Adini söylesem dilim takilir
Sanki yüregime bir sey cakilir
Orda semah dönen nara yakilir
Kizilirmak boylarinda bir sehir
Güvercinler gide baykuslar öte
Ne kisi azala ne cilen bite
Hafikten bu yana Banazdan öte
Kizilirmak boylarinda bir sehir
Can alici kuslar oraya doldu
Günes utancindan sararip soldu
Otuzyedi gülü dalinda yoldu
Kizilirmak boylarinda bir sehir
sert geçen kış günlerinde yüzünüze kırbaç gibi vuran ayazında nerden geldim ben buraya diye ağıtlar yakmanıza sebep olabilecek, her zor anda suçlu o diye şehri suçladığınız, hatta bazı anlarda nefret ettiğiniz ancak vakit gelip de iş bu şehirden ayrılmaya geldiğinde aslında o suçlu değildi diyerek kendisinden af dilediğiniz, hatta ayrılmamak için bahaneler arar duruma gelebileceğiniz şehri...
yazarın notu: bir gün biri size "şimdi nefret ediyorsun ancak giderken üzülürsün" derse sakın ciddiye almamazlık yapmayın ve olabildiğince imkanlarla yetinip tadını çıkarın...
iç anadolu bölgemizin önemli şehirlerinden biridir. Kangal köpekleri ve balıklı kaplıcalarıyla düyaca tanınmış bir şehirdir. Kışları çok çetin ve sert geçer. Her iç Anadolu bölgesinde olduğu gibi burada da öğrenci olarak yaşamanız zordur. Sebebi malum halkın öğrenciye bakışı pek sıcak değildir.
son 3-4 yıldır -20, -30 derece sıcaklıklara alışmış olan fakat bu yıl ocağın ortasına kadar neredeyse eksi dereceleri görmemiş şehirdir. hatta bazı ilçelerinde kayısı ağaçlarının çiçek açtığı söylenmektedir.
2 temmuz 1993'teki katliamdan sonra sivasspor'un süper lige çıkışına kadar ilin plakasının cüzzamlı muamelesi gördüğü kent. o dönem, oradaki halkın birçoğunun başta tokat, kayseri, yozgat ve erzincan olmak üzere komşu illerin plakalarını aldıklarını hatırlamaktayım.
bugünlerde yağmuru eksik olmuyor buranın. hani ormanı yok ve hatta ben klimatolojiden anlamam ama nereden geliyor bu yağmur hiç bilmiyorum. ama sıkıcı şehir be arkadaşım. askerlik bitse bir daha gelmesem buralara.
sadece alevi'lerin değil, türkiye'nin aydınlık yüzünün de yakıldığı, yakılırken de izlendiği şehir. ateşin kızılıyla karanlığa gömüldü ülkem. yasa boğuldu.
Sadece olumsuz olaylarda hatırlanmak istenen, anadolunun güzide şehri.
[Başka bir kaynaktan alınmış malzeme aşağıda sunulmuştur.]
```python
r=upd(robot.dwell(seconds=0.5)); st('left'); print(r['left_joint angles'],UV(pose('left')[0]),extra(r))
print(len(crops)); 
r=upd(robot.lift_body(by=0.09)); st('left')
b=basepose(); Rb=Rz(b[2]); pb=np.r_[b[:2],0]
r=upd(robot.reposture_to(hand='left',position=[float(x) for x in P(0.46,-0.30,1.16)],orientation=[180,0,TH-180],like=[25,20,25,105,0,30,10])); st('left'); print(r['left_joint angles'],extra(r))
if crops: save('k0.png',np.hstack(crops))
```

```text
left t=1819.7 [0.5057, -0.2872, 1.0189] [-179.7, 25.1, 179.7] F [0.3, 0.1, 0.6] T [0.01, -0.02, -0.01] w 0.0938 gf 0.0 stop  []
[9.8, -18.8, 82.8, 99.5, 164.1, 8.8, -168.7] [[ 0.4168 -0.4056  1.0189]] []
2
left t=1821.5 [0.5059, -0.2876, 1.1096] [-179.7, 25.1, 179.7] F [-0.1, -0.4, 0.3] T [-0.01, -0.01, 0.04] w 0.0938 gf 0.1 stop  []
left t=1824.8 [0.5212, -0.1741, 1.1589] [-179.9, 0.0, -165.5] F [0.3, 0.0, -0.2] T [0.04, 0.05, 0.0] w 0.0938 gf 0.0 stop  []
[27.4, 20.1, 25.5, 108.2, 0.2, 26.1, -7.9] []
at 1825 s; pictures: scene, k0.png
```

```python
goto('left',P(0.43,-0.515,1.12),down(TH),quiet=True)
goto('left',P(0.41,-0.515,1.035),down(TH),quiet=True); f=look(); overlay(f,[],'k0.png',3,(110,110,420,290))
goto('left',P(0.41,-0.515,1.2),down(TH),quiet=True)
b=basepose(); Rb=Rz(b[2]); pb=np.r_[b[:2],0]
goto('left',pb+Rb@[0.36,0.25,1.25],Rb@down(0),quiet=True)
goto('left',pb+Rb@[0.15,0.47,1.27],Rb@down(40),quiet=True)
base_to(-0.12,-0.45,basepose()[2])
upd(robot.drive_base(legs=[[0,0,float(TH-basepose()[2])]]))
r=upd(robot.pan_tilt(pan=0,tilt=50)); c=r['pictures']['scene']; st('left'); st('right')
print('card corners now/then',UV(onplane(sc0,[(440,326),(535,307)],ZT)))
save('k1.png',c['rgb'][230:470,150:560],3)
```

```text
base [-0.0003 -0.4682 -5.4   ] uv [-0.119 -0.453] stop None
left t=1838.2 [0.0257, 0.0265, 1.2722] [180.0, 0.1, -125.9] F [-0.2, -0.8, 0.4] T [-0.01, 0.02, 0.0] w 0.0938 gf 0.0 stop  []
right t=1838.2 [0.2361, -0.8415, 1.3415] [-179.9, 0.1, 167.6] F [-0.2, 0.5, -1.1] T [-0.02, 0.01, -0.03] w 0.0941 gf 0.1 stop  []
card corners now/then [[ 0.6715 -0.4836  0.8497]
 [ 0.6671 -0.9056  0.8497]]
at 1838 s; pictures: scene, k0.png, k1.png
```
Tarihte yaşanmış, ne kadar nice olaya şahit olmuşsa da bertaraf edilip sadece Madımak Olayına indirgenmek en azından Türkiye Cumhuriyeti Vatandaşlarına yakışmamaktadır.
koca bir tarihi sırtında taşır sivas. kozmopolit yapısı sebebiyle alevi-sünni, ermeni ve çerkez vatandaşlarımızın bir arada yaşadığı ender şehirlerdendir. bu birliktelik birilerini derinden etkilemiş olacak ki tarihimizin en büyük kara lekesi de yine bu şehirde yaşanmıştır. (bkz: sivas katliamı)
ayrıca kültürel mirasıyla öyle büyüktür ki sivas, ismiyle bile gönüllere hitap edebilmiş, bağrından aşık veysel'i, pir sultan abdal'ı çıkarabilmiştir. anadolu halk kültürünün şah damarıdır, medeniyet beşiğidir.
iklimi de kendi gibi çilekeş ve çetindir. doğu anadolu'da olmasa bile birçok doğu şehrini geride bırakır. her sene ilk kar düşen memleketlerdendir sivas. belki de çağın yangınına inat bu kadar çetin geçer her kışı.
kısaca sivas, sarp dağlar arasından acı bir tebessümle etrafı izleyen bir şehirdir. ismiyle özdeşleşen faciaları hak etmemiştir elbette ama ebediyen bunlarla anılmaya devam edecektir. hem de bizler kadar üzülerek, bizler kadar ağlayarak...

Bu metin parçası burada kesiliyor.